Analysts got it wrong on Nigeria FX call


Months to the February 2019 general elections in Nigeria, analysts largely forecast a slowdown in foreign portfolio inflows that would see the local currency – naira – take a beating against the dollar.

Inflows did slow leading up to the elections but it’s the rate at which those outflows reversed since the conclusion of the elections that caught analysts by surprise.

It would have been difficult for any analyst to predict otherwise given the underlying context at the time. The US Federal Reserve said it planned three rate hikes in 2019, there were concerns about a trade war between the US and China, and the dollar was getting stronger.

Emerging market assets were haemorrhaging foreign cash and Nigeria was entering into an election that was expected to be keenly contested and largely unpredictable – just the recipe for foreign investors to take flight to safety.

The most dovish forecast was for the naira to weaken to N390 per US dollar while the most bullish forecast was closer to N500, as foreign inflows dried up leaving the CBN in a pole position as the net supplier of FX.

But it never happened on the scale many projected, following a somewhat successful general election that saw President Muhammadu Buhari secure a second term. The US Fed Reserve, concerned about global growth, has also dumped plans for monetary tightening and emerging markets have turned the corner on a nightmare late 2018. Oil prices have also put in a stronger-than-expected performance this year, surging 33.6 percent year to date to cross $70 per barrel to a 24-month high.

Foreign money has gushed into Nigeria since the conclusion of the elections and the US Fed changed its initial hawkish stance, with portfolio inflows reaching a record of $4.7 billion in March alone, the highest monthly inflow on record. Most of that cash found its way into the bond market.

“After the elections, fund managers that were underweight Nigeria made the switch to neutral,” a fund manager who sits in South Africa told BusinessDay.

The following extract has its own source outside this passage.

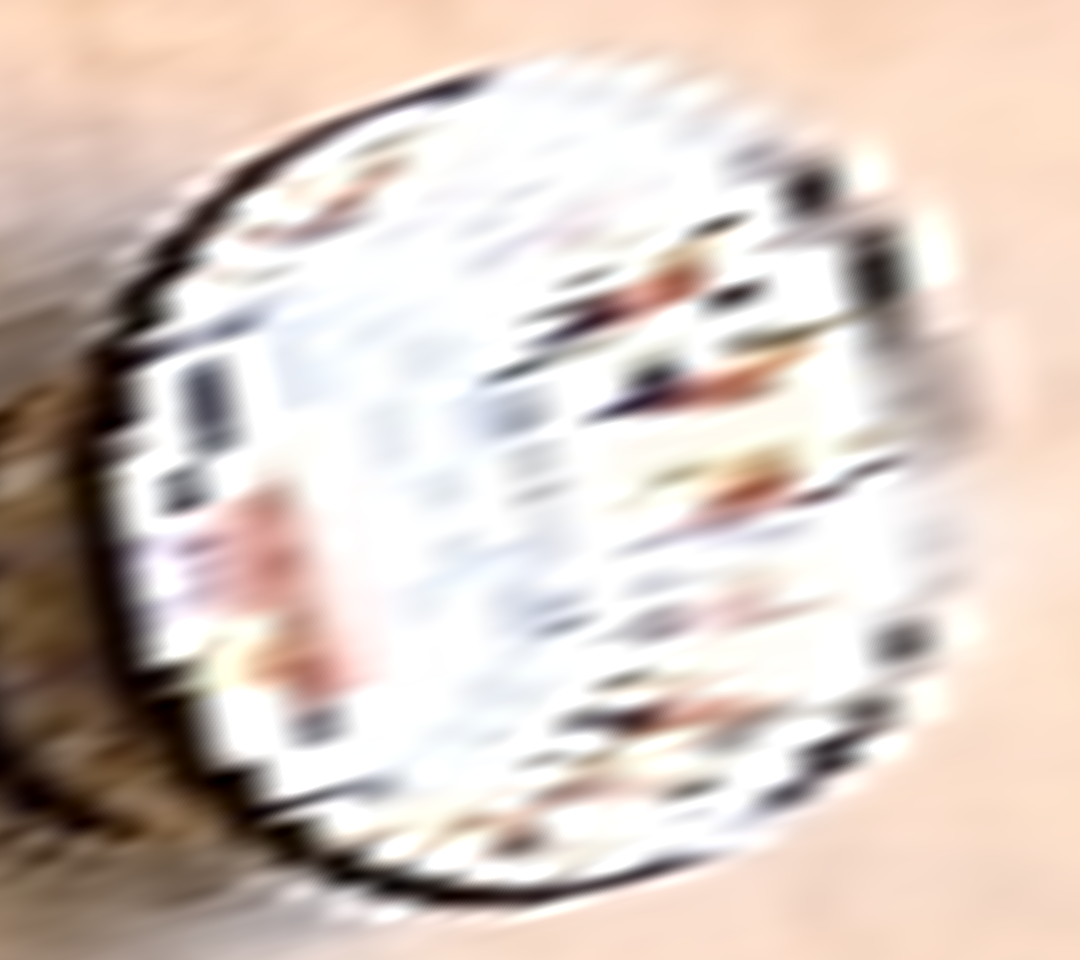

“The bond market surge came off the back of attractive carry trade, driving average bond yields to 13 percent post-election from 16 percent,” the fund manager who was not authorised to speak on behalf of his company said.

The record inflows were reflected in the transaction levels at the Investors and Exporters window. The I & E window’s impressive showing defied projections, given that many had expected that because of the uncertainty around the general elections, that volume will dip, with some forecasting a challenging period for the local currency.

Total trades on the Importers & Exporters Foreign Exchange window surged to near $25 billion for the first four months of this year, according to data provided to BusinessDay by the FMDQ OTC, as the activity in March proved strong enough to lift total activity to new levels.

The figure of $24.46 billion is 28 percent more than the level for the corresponding period of last year ($19.03 billion) and analysts say the I&E FX window has truly become a significant tool for Nigeria’s effort at a market-driven exchange rate management regime.

“Earlier expectations at the beginning of the year for a slowdown due to political uncertainty didn’t materialise, thanks to a somewhat successful election, a dovish US Fed and the strong rally in oil prices,” said Omotola Abimbola, an analyst at investment bank, Chapel Hill Denham.
“The transactions were dominated by post-election portfolio inflows into the bond market,” added Abimbola.

Whether the trend is sustained into the remainder of the year will depend on the movement in oil prices and if global central banks remain dovish.

FMDQ data showed that for the week ending April 26, 2019, a total of $1.61bn was traded on the market, a jump of 33 percent over the $1.21bn traded the previous week.
The figure is also more than the total trade of $1.31 billion recorded in the same week of last year.

External reserves are up by 0.8 percent MTD to US$44.8bn (7.3 months of goods and services import cover) as the CBN remained a net-buyer of FX in the I & E Window while stable oil prices also supported organic FX inflow from oil exports.

The naira closed at N360.95 per dollar at the I & E window Monday. The naira has strengthened 0.8 percent year to date.

Most investment banks are recommending that investors stay unhedged on naira assets in the short term on the basis of both the willingness and capacity of the CBN to continue to defend its FX pegs.